From time to time, it’s instructive to look around and see what organisations are doing with business continuity. With business continuity management now an increasingly important part of good business practice, business schools are led to include this in their courses, and hopefully practise what they preach. A visit to the website of the London School of Economics shows that the LSE has defined plans and procedures in this area, although it also leaves one question open.
The LSE publishes its “Major Incident Initial Response Plan” (MIIRP) on its site. It’s a comprehensive document of 92 pages defining how personnel in the business school are to react in the event of any major incident to the campus or to student residences. There’s also a companion document, the Major Incident Business Recovery Plan, and the response plan itself is also “subject to regular testing”. The LSE has a director of business continuity; and a business continuity steering group with published meeting notes referencing various parts of the IT infrastructure and mentioning different vendor or system names.

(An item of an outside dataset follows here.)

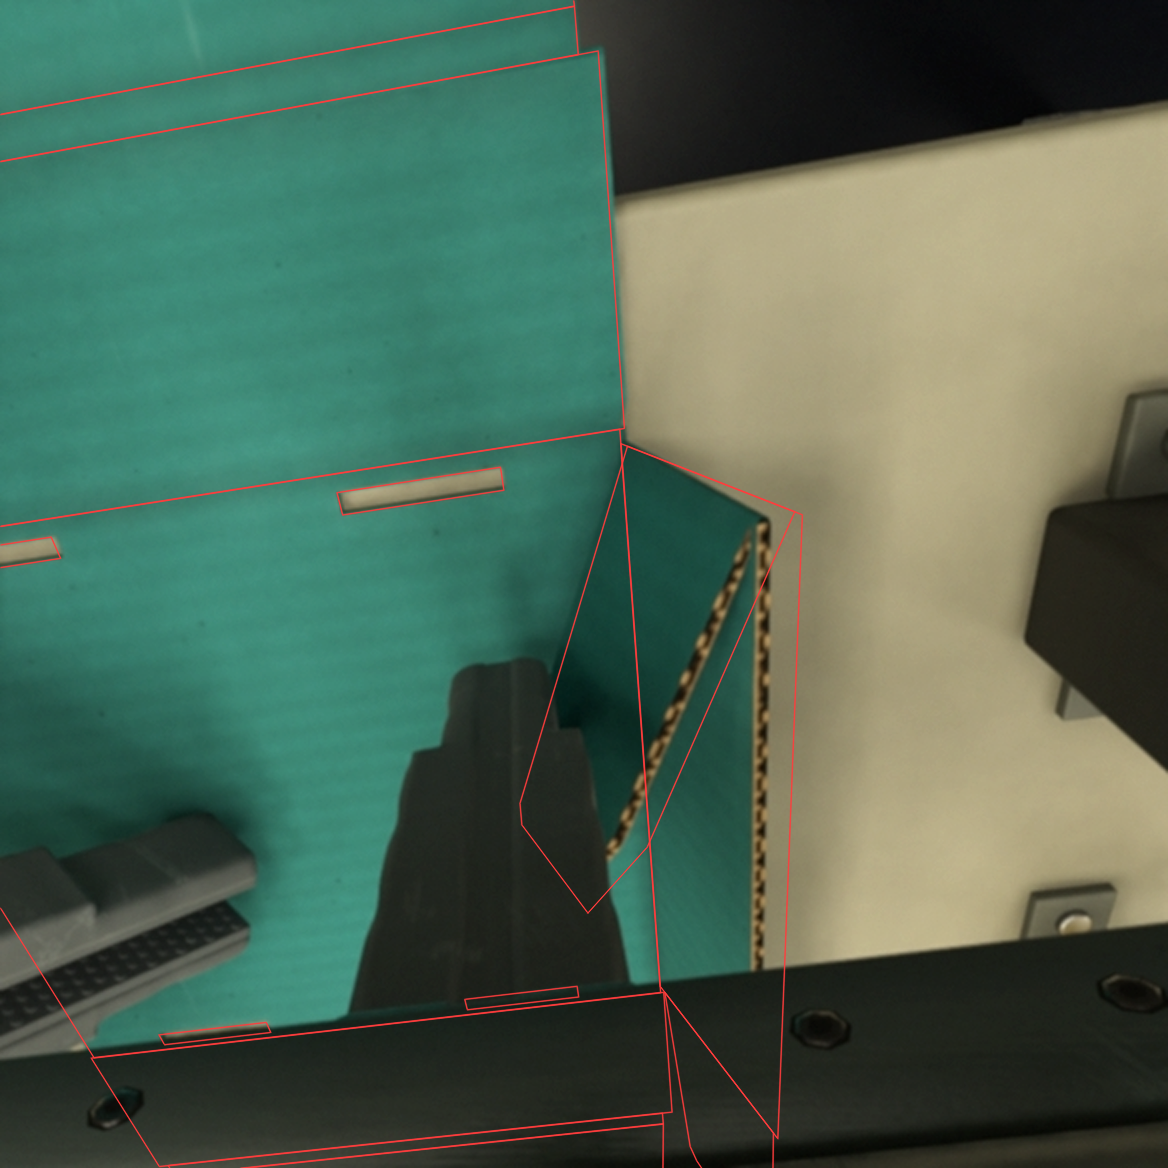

A business school is perhaps not a commercial enterprise in the sense of a manufacturing company, although competition between such schools often exists. Publishing this level of detail on its site might make sense for the LSE, but the open question is whether this would be a model for other organisations. In this age of security threats, notably non-technical but nonetheless effective social engineering, the more information made available to the public at large, the more clues on how to infiltrate such an organisation.
Perhaps the thinking is that any information made available to staff or students will invariably become available to any determined outside agency, so why not publish it openly – and perhaps that explains why the last published notes for the business continuity steering committee date from over two years ago, more recent meetings being kept more confidential?